Familiares de “machis” entregan remedios alternativos a pacientes

“Mi
difunto marido sabía de esta medicina y me entregó sus conocimientos y
yo los he puesto al servicio de quienes lo requieran, de quienes los
necesiten, para aliviar sus dolencias y enfermedades”, afirmó Graciela
Díaz, quien, junto a Fresia Guichapani, desplegó las cajas, frascos y
sobres con pl
antas medicinales para quienes lo soliciten.

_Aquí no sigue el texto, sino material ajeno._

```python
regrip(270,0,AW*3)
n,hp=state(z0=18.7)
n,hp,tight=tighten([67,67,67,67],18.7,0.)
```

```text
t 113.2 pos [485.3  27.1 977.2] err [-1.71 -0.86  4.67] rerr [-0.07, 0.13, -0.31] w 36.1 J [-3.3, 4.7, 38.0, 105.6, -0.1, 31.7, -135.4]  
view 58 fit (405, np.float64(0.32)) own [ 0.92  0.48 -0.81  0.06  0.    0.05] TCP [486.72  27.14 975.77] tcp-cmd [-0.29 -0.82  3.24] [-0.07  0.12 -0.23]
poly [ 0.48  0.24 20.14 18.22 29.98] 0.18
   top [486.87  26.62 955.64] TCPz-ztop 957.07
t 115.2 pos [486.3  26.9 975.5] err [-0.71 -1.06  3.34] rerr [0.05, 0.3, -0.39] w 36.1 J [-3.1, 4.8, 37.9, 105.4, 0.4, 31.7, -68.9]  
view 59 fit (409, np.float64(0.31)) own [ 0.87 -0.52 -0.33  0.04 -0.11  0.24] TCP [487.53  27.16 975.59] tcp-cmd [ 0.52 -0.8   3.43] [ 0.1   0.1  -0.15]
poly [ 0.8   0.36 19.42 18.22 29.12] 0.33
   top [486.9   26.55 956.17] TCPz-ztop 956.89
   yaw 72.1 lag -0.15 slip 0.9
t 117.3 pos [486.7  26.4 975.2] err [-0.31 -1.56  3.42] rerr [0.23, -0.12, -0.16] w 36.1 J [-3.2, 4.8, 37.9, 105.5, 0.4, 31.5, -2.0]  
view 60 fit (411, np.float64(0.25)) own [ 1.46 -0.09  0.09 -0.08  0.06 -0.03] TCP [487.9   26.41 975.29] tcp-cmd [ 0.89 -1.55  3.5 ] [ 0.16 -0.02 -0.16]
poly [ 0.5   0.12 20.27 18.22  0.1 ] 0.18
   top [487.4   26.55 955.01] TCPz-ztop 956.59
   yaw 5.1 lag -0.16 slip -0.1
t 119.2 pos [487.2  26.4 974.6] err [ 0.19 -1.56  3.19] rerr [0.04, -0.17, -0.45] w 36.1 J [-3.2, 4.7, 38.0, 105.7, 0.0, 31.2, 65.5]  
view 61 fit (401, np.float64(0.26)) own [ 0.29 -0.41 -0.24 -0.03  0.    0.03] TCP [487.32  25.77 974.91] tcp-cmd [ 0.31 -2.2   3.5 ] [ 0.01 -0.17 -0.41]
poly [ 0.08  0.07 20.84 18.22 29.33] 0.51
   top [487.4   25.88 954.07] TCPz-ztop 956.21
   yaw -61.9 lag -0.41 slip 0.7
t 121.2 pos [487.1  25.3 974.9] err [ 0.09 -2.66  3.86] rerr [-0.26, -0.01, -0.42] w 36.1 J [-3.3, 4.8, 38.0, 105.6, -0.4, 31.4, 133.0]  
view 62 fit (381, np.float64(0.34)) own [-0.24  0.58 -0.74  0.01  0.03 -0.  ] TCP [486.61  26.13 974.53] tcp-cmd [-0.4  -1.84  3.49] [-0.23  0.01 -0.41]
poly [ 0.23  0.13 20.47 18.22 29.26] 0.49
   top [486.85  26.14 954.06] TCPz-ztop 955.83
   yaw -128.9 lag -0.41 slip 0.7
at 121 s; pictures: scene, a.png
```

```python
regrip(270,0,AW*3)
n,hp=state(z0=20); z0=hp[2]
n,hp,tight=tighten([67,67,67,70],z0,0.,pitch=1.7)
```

Con la seguridad que da el conocimiento recibido, ambas se sienten orgullosas y agradecidas de sus familiares “machis”.

“Mi
abuelita había recibido ese conocimiento de su madre, mi bisabuelita y
yo he seguido esa enseñanza para servir a los demás y muchas de estas
plantas medicinales están al alcance las manos, pero hay que saber
preparar lo que se entrega a los pacientes”, explicó Fresia.

“La
crema de canelo alivia los dolores musculares; el matico es un
cicatrizante de primera y la pomada de natri, no de natre, sirve para
las quemaduras y para la migraña”, agregó.

Por
su parte, Graciela Díaz recomendó el aceite de caléndula para aliviar
las alergias y sus efectos y difunde las bondades de la ortiga contra la
artrosis y la artritis y sus dolores.

Y
agregó que la pomada de ají también tiene efectos positivos sobre
algunas dolencias óseas, como el reumatismo, y que el eucaliptus, tanto
en pomada como en infusión, alivia los problemas respiratorios y
bronquiales”.

Y
la lista de plantas medicinales es larga y están a disposición de
quienes las requieran y agregaron la menta, la ruda y el ajenjo para los
dolores estomacales y la “chancapiedra” para combatir la formación de
los temidos cálculos renales, cuyos dolores, en el caso de los varones,
“son equivalentes al parto en las mujeres”, señalaron las familiares de
los “machis” que le dieron el conocimiento.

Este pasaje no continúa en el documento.